(382d) Learning-Based Nonlinear Model Predictive Control with Chance Constraints for Stochastic Systems | AIChE

(382d) Learning-Based Nonlinear Model Predictive Control with Chance Constraints for Stochastic Systems

Authors 

Mesbah, A. - Presenter, University of California, Berkeley
Bonzanini, A. D., University of California - Berkeley
Santos, T., Universidade Federal da Bahia
Design of model predictive controllers (MPC) faces an inherent trade-off between performance and robustness. In general, stability and robustness of MPC can be derived using approximate models, but MPC performance critically hinges on the model quality [1, 2]. In this work, we present a learning-based nonlinear MPC (NMPC) strategy with chance constraints for stochastic nonlinear systems. The learning-based NMPC strategy provides guarantees on stability and state chance constraint satisfaction, while the controller performance is enhanced by identifying more accurate models online without compromising the aforementioned guarantees. The key notion of the proposed strategy is that robustness guarantees can be decoupled from control performance by using two models of the system: the first is an approximate model derived offline with bounds on its uncertainty and is used for providing guarantees on stability and constraint satisfaction, and the second model is derived online using, for example, machine learning tools and is applied for computing the control cost function. Thus, the learning-based NMPC strategy minimizes a control cost subject to learned dynamics, while robustness is ensured by verifying that the designed control inputs preserve the stability and chance constraint satisfaction of the initial approximate model [3, 4].
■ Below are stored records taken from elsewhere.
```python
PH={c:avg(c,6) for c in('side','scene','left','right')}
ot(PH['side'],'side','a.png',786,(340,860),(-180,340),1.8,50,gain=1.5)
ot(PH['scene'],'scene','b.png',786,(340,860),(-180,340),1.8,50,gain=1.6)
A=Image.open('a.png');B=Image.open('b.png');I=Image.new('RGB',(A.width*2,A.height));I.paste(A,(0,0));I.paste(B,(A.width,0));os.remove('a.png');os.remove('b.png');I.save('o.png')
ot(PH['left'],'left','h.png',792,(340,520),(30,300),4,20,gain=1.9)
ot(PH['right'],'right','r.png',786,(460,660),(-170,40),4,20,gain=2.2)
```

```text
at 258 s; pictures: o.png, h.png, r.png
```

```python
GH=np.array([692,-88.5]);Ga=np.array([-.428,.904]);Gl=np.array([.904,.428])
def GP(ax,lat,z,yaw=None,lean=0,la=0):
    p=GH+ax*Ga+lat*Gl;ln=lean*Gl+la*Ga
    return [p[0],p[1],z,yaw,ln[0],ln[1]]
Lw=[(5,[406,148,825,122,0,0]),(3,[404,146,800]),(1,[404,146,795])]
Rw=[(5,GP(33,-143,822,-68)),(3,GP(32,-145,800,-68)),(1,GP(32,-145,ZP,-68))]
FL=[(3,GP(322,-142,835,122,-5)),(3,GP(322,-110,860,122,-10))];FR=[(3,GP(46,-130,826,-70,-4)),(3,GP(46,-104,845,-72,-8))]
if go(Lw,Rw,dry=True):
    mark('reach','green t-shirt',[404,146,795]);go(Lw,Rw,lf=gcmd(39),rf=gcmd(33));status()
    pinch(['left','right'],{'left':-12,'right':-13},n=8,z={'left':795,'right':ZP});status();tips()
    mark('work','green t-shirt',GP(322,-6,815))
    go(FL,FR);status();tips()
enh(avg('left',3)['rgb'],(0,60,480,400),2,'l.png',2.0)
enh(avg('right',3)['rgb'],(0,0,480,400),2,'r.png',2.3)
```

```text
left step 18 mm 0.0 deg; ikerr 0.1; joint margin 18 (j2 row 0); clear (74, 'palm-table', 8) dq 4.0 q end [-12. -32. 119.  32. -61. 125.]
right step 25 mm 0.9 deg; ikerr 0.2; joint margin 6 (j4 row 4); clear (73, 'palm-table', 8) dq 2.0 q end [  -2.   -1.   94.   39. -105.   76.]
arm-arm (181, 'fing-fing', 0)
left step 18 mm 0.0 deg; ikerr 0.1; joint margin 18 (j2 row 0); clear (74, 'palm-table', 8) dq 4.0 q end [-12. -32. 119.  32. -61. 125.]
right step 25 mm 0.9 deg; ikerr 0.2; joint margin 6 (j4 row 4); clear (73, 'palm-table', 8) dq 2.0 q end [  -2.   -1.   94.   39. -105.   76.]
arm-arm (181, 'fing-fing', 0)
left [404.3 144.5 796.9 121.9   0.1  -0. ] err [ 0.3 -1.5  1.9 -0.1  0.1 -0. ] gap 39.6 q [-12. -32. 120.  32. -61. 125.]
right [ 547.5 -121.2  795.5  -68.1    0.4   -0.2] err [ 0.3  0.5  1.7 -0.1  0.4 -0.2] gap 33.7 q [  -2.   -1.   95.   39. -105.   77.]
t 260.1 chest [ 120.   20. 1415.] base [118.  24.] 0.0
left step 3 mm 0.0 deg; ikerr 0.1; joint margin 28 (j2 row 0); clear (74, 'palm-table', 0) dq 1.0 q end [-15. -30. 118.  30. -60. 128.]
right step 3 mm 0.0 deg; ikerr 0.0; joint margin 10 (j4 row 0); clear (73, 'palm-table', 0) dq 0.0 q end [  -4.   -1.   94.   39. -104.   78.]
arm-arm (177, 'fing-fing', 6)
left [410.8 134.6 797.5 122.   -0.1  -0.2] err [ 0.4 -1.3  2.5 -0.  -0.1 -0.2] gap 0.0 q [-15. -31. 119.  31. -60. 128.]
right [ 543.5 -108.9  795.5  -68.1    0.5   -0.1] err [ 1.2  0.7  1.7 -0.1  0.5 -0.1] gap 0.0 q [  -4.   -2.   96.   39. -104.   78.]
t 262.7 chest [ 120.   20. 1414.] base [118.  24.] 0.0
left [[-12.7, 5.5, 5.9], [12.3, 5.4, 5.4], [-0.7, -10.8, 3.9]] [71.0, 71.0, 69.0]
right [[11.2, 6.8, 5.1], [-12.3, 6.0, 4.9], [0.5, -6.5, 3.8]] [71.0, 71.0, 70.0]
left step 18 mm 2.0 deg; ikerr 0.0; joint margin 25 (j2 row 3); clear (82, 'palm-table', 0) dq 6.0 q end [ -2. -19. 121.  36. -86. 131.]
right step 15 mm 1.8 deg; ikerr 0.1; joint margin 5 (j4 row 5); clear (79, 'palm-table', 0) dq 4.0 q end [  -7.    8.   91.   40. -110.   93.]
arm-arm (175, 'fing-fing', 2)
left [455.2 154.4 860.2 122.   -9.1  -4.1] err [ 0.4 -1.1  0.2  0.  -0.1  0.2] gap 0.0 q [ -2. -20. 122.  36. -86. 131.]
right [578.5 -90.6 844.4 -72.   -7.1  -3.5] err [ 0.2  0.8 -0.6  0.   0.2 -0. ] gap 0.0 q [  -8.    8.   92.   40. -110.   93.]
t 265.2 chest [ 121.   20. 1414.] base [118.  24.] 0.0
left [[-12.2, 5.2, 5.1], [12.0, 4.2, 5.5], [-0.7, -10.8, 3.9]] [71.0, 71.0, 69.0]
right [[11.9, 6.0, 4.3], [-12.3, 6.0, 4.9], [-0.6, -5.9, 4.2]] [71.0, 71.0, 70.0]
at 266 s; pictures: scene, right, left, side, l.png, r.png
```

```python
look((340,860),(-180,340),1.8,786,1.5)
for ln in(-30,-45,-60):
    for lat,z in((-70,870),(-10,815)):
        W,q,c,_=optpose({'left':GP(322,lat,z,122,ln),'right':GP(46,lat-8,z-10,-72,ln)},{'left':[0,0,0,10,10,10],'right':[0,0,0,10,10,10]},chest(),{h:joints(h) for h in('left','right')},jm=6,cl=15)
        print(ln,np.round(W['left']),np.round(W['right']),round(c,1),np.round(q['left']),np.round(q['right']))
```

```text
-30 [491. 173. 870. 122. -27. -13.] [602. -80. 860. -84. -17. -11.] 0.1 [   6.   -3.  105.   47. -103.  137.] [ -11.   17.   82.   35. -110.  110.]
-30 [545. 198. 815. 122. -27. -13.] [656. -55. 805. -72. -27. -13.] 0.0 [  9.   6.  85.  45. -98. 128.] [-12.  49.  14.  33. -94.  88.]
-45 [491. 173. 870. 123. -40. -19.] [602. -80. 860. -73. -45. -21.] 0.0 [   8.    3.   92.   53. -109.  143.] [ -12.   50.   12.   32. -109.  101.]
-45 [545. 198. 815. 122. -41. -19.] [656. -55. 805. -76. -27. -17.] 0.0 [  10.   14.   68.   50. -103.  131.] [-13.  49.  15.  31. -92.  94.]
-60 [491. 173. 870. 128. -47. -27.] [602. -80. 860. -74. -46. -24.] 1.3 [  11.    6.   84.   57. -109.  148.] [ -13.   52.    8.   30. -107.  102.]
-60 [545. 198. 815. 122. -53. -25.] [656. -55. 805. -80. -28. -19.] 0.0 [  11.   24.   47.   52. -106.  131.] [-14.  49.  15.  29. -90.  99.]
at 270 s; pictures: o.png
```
To this end, we present a new constraint tightening approach by extending the concept of stochastic tubes [5] to a nonlinear setting. The constraint tightening approach is used for ensuring stability, recursive feasibility, and constraint satisfaction properties of the learning-based NMPC with individual chance constraints [6]. In this approach, state constraints are tightened recursively by constructing a sequence of sets that bound the one-step ahead disturbance propagation of the nominal model predictions. The sets are computed from an initial constraint set, which is obtained from the empirical cumulative distribution of the system uncertainty and is subsequently tightened with an appropriate backoff parameter to account for the individual chance constraints.

The proposed learning-based NMPC strategy has an online computational complexity comparable to that of nominal MPC. We demonstrate the performance of the learning-based NMPC on two nonlinear systems, including a benchmark DC-DC converter case study, where Gaussian process modeling [7] is used for online learning of the nonlinear system dynamics based on closed-loop data. Simulation results indicate that the learning-based NMPC leads to an enlarged domain of attraction and improved control performance due to, respectively, effective handling of chance constraints and computing the control cost based on learned dynamics.

References

[1]

D. Mayne, M. Seron and S. Rakovic, "Robust model predictive control of constrained linear systems with bounded disturbance.," Automatica, 2005.

[2]

A. Mesbah, "Stochastic model predictive control: An overview and perspectives for future research," IEEE Control Systems, 2016.

[3]

A. Aswani, H. Gonzalez, S. Shankar Sastry and C. Tomlin, "Provably safe and robust learning-based model predictive control," Automatica, 2013.

[4]

D. Limon, J. Calliess and J. Maciejowski, "Learning-based Nonlinear Model Predictive Control," in IFAC, 2017.

[5]

B. Kouvaritakis and M. Cannon, "Model predictive control: Classical, robust and stochastic.," Springer, 2015.

[6]

T. L. Santos, A. D. Bonzanini and A. Mesbah, "A Constraint-Tightening Approach to Nonlinear Model Predictive Control with Chance Constraints for Stochastic Systems," in Proceedings of IEEE Conference on Decision and Control, Submitted, 2018.

[7]

C. E. Rasmussen and K. I. Williams, Gaussian Processes for Machine Learning, Cambridge, Massachusetts; London, England: MIT Press, 2006.